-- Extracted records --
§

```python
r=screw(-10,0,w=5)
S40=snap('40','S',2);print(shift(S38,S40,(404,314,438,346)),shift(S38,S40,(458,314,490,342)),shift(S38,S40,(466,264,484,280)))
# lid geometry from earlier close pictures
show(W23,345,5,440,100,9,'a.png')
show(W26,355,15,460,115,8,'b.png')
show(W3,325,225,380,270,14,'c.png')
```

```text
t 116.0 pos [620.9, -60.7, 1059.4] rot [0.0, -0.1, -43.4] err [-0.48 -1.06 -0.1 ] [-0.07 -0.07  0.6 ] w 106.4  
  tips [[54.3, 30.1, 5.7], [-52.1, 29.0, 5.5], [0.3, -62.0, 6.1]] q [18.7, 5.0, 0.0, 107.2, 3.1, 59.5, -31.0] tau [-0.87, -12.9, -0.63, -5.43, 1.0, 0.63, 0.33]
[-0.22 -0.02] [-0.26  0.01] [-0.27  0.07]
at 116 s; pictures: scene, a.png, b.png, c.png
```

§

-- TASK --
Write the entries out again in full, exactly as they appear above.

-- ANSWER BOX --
```python
r=screw(-10,0,w=5)
S40=snap('40','S',2);print(shift(S38,S40,(404,314,438,346)),shift(S38,S40,(458,314,490,342)),shift(S38,S40,(466,264,484,280)))
# lid geometry from earlier close pictures
show(W23,345,5,440,100,9,'a.png')
show(W26,355,15,460,115,8,'b.png')
show(W3,325,225,380,270,14,'c.png')
```

```text
t 116.0 pos [620.9, -60.7, 1059.4] rot [0.0, -0.1, -43.4] err [-0.48 -1.06 -0.1 ] [-0.07 -0.07  0.6 ] w 106.4  
  tips [[54.3, 30.1, 5.7], [-52.1, 29.0, 5.5], [0.3, -62.0, 6.1]] q [18.7, 5.0, 0.0, 107.2, 3.1, 59.5, -31.0] tau [-0.87, -12.9, -0.63, -5.43, 1.0, 0.63, 0.33]
[-0.22 -0.02] [-0.26  0.01] [-0.27  0.07]
at 116 s; pictures: scene, a.png, b.png, c.png
```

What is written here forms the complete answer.